O Ministério da Saúde divulgou ontem o novo LIRAa (Levantamento Rápido de Índices de Infestação pelo Aedes aegypti) com densidade larvária preocupante para a maioria das cidades da 10ª RA (Região Administrativa) do Estado de São Paulo. Dos 53 municípios, seis (11,3%) obtiveram um indicador satisfatório no levantamento, de até 0,9. O IIP (Índice de Infestação Predial) de 24 deles (45,2%) ficou em estado de alerta – entre 1 e 3,9 – enquanto os 23 remanescentes (43,4%) apresentam risco de surto para a dengue.

Os dados foram coletados entre janeiro e 15 de março, de modo que muitas das cidades realizaram novos levantamentos e registraram uma representativa diminuição na quantidade de criadouros encontrados durante as vistorias. De acordo com a pasta federal, o LIRAa é um instrumento fundamental para o controle do vetor das doenças dengue, zika e chikungunya. A metodologia permite identificar onde estão concentrados os focos do mosquito em cada município, além de revelar quais os principais tipos de criadouros predominantes.

 

Maiores indicadores

Na região, os maiores IIPs foram encontrados no levantamento de Lucélia (12,2), Euclides da Cunha Paulista (12,1), Panorama (9,2) e Presidente Bernardes (9,0). No entanto, conforme esclareceu a supervisora do controle de vetores e zoonoses, Leidiane Roberta Pereira, supervisora do controle de vetores e zoonoses, na última ADL (Avaliação de Densidade Larvária) o indicador reduziu para 2,3. Até agora o município registra um caso de dengue, mas importado.

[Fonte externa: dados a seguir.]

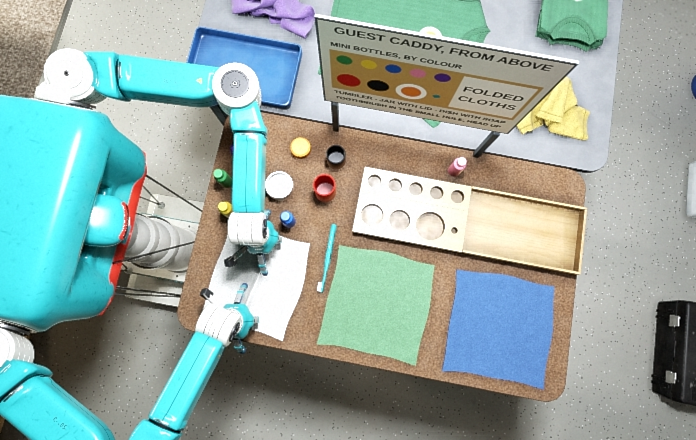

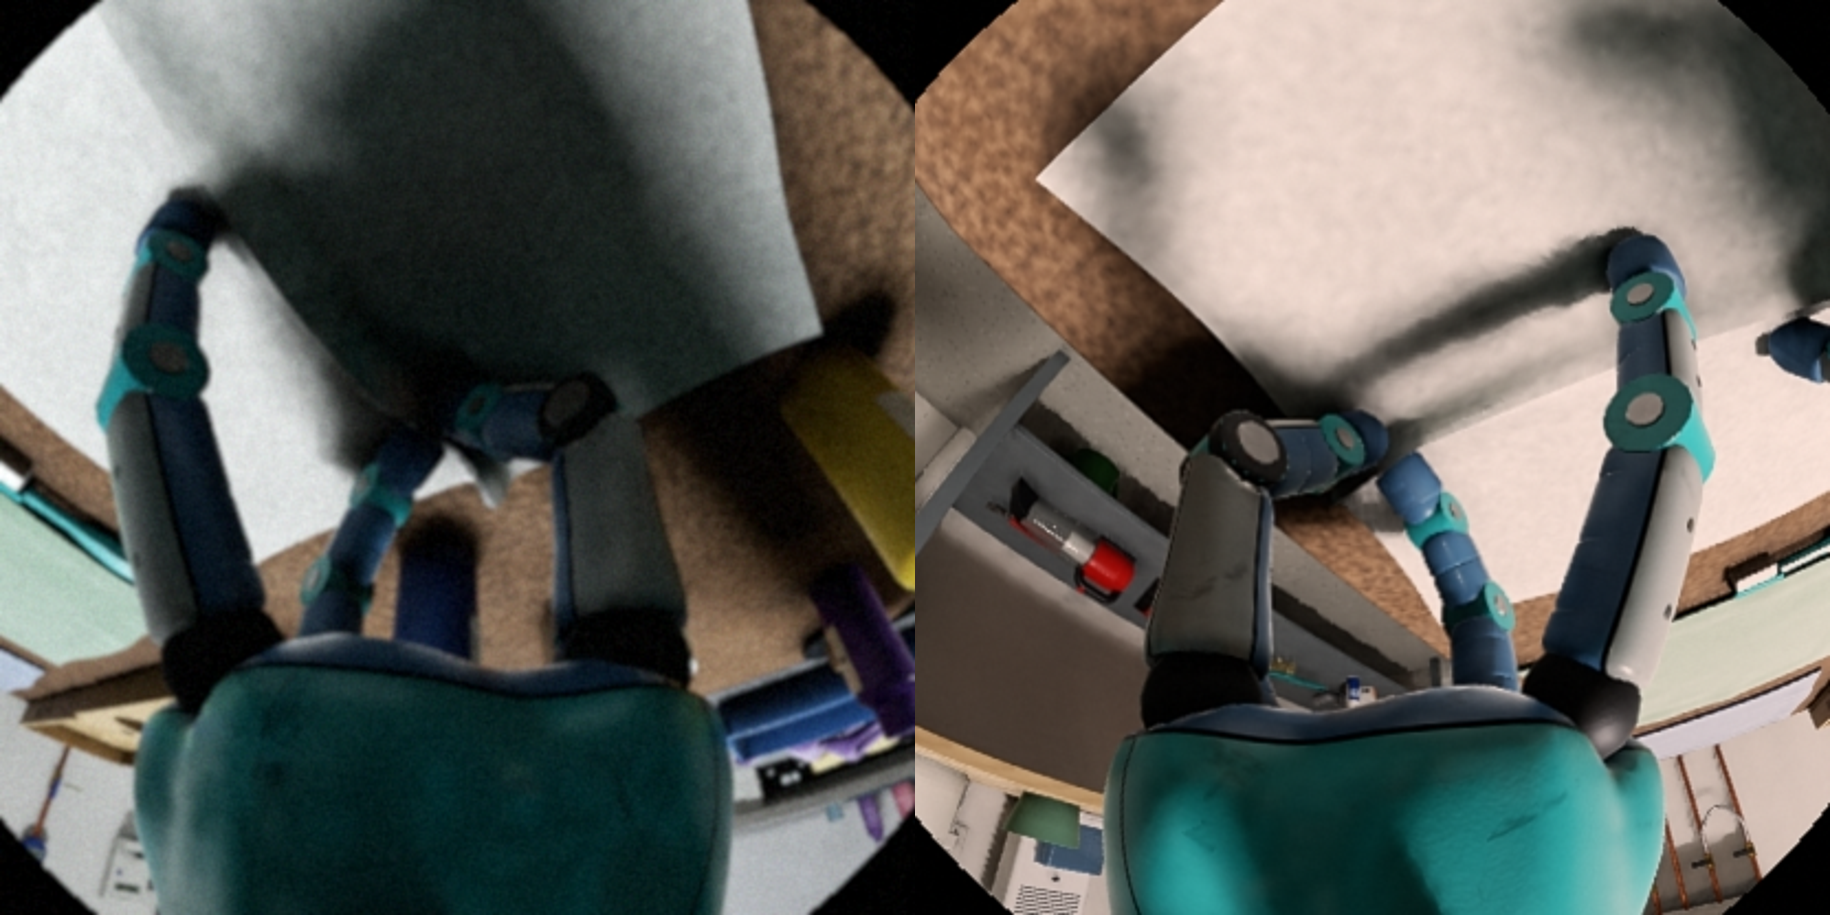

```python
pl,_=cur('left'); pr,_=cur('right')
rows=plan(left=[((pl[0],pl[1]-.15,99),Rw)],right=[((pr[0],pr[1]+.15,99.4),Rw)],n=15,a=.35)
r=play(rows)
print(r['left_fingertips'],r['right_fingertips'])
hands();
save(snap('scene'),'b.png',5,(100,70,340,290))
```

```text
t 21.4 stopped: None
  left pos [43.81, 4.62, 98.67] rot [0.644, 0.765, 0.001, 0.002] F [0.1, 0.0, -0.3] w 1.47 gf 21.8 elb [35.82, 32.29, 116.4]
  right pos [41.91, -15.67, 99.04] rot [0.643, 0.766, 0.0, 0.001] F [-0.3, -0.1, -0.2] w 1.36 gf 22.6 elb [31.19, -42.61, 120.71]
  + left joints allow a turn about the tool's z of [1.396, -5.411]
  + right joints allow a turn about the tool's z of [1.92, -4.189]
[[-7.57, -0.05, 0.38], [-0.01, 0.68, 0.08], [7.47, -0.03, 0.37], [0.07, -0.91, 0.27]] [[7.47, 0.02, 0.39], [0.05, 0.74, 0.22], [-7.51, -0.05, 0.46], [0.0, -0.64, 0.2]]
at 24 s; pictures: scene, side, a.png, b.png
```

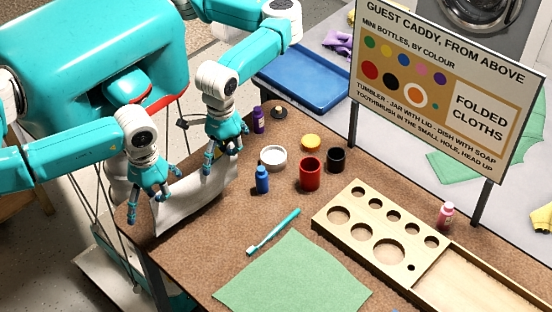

“No início do ano, a grande incidência de chuvas influenciou na proliferação dos criadouros, assim como o período de férias, no qual muitos viajaram e deixaram os imóveis fechados, acumulando focos”, explica a supervisora. Diante disso, o órgão promoveu visitas casa a casa, bloqueio de criadouros e intensificação a cada 15 dias da aplicação de larvicidas em áreas consideradas prioritárias, onde há ferros-velhos, escolas ou unidades de saúde. “Nos bebedouros de animais e caixas d’água colocamos um peixinho que se alimenta das larvas”, acrescenta.

Em Euclides da Cunha Paulista, a situação não é diferente. De acordo com o prefeito Christian Fuziki Ikeda (PSD), a última ADL teve como resultado 1,85. “Para chegar a esse índice, já que o anterior estava mais alto, foi necessária a contratação emergencial de agentes de controle de vetor, mutirão para coleta de entulhos e limpeza de quintais, ação conjunta com as equipes de Estratégia de Saúde da Família (treinamento e visitas das agentes comunitárias de saúde) e limpeza pública, divulgação por rádio e carro de som, além da criação de uma lei municipal criando multa para imóveis com criadouros”, informa o chefe do Executivo. Além disso, o município está com um edital de concurso público aberto para contratação de mais agentes de controle de vetor. Até o momento, não houve confirmação de nenhum caso de dengue no município.

 

Casos preocupantes

A coordenadora da Vigilância Sanitária e da equipe de vetores de Presidente Bernardes, Jussara Camargo, conta que conseguiu zerar o índice de infestação predial no último levantamento, diante dos dias mais frios que prejudicam a proliferação do mosquito Aedes aegypti. Até o momento, a cidade conta apenas com suspeitas de dengue.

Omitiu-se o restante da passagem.